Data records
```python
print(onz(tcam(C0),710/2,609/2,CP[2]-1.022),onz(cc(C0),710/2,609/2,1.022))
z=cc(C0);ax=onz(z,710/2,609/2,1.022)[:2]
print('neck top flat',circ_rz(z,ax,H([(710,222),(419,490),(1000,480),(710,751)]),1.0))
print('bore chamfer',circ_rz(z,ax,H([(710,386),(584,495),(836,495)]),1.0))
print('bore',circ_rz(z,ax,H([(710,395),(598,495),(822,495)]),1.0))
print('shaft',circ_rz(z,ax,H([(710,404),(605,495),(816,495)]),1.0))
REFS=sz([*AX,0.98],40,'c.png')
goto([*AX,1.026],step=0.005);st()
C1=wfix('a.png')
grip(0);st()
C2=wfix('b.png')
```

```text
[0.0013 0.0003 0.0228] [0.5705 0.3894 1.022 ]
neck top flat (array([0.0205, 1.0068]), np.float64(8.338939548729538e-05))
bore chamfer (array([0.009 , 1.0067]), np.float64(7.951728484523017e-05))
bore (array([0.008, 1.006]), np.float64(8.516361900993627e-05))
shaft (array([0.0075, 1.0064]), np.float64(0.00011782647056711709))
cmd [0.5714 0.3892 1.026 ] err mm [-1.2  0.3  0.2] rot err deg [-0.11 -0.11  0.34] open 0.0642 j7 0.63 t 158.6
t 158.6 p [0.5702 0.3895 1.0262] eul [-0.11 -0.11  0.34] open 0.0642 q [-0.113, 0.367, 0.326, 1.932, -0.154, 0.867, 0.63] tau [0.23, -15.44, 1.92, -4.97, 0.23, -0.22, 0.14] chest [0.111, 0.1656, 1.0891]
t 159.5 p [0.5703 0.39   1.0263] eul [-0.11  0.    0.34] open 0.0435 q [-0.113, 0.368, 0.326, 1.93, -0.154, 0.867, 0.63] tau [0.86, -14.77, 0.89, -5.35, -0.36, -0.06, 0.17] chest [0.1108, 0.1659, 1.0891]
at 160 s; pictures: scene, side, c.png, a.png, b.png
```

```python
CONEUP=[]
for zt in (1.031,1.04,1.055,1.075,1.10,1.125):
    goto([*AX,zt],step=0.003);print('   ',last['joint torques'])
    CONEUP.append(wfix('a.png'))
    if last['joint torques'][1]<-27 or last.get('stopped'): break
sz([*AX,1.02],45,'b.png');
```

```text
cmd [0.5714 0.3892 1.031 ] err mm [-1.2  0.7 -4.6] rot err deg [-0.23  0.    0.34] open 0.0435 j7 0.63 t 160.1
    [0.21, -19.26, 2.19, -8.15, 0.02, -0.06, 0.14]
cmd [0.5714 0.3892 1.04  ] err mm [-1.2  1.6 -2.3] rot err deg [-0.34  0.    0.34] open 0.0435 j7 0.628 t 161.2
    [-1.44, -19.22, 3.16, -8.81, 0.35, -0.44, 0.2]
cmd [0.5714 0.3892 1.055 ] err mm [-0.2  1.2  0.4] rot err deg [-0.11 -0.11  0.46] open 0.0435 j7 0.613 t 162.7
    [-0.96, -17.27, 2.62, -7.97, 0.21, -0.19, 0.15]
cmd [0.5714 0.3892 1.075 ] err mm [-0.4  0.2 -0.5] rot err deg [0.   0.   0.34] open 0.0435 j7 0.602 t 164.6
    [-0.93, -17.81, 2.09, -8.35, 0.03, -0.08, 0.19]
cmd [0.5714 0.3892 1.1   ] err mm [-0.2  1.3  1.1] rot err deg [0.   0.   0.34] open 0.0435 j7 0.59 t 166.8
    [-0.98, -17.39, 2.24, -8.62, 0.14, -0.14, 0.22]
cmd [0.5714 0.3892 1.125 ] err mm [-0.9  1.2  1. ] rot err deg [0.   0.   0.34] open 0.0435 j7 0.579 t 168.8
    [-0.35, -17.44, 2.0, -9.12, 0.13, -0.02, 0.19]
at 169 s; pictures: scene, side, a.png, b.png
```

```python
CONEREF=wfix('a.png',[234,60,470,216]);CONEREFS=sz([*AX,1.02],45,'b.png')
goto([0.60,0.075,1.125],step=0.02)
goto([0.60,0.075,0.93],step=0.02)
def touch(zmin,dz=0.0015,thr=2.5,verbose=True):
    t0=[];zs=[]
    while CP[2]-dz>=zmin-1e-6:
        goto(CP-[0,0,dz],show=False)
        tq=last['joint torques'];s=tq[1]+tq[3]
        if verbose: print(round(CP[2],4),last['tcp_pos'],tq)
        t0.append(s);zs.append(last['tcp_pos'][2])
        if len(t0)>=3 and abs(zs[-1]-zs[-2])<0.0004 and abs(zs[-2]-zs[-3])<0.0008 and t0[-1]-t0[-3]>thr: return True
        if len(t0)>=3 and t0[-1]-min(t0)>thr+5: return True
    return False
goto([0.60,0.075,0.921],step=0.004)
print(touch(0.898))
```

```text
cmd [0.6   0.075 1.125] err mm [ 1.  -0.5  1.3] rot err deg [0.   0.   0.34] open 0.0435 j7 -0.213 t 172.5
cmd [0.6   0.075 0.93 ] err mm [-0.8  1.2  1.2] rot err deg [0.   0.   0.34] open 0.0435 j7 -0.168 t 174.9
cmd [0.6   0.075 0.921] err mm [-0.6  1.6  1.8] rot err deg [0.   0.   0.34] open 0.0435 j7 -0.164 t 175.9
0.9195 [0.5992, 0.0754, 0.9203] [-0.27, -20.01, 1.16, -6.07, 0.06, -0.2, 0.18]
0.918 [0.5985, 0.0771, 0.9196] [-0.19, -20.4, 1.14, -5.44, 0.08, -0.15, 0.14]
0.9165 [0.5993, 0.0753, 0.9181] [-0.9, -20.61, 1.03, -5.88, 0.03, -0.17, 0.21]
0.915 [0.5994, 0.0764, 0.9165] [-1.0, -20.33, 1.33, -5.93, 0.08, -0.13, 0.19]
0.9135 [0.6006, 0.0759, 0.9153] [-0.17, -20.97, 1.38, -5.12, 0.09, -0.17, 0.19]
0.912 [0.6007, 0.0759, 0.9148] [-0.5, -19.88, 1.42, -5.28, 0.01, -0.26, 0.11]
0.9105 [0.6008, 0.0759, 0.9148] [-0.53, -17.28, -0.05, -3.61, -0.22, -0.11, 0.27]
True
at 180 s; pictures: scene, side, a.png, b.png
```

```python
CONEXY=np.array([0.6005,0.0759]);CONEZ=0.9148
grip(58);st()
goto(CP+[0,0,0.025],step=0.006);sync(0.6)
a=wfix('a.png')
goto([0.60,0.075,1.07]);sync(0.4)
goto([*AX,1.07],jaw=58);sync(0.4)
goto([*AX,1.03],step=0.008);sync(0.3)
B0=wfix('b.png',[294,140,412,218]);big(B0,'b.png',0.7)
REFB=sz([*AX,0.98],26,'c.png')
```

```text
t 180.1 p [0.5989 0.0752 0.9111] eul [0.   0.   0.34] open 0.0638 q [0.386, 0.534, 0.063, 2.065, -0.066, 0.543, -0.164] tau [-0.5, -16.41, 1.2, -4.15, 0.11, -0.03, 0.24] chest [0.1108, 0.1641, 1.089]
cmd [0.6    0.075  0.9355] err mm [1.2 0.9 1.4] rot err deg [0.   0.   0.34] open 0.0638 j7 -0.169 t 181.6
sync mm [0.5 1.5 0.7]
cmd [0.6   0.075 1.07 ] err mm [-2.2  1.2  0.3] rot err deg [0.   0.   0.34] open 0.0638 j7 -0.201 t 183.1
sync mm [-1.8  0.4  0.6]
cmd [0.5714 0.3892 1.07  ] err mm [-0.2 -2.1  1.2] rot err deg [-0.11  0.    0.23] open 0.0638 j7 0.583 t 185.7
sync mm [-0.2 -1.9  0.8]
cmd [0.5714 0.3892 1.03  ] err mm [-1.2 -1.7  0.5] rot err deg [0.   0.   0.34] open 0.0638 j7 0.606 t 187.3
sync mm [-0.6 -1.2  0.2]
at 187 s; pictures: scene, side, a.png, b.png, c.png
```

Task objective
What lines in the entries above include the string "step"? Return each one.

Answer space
goto([*AX,1.026],step=0.005);st()
    goto([*AX,zt],step=0.003);print('   ',last['joint torques'])
goto([0.60,0.075,1.125],step=0.02)
goto([0.60,0.075,0.93],step=0.02)
goto([0.60,0.075,0.921],step=0.004)
goto(CP+[0,0,0.025],step=0.006);sync(0.6)
goto([*AX,1.03],step=0.008);sync(0.3)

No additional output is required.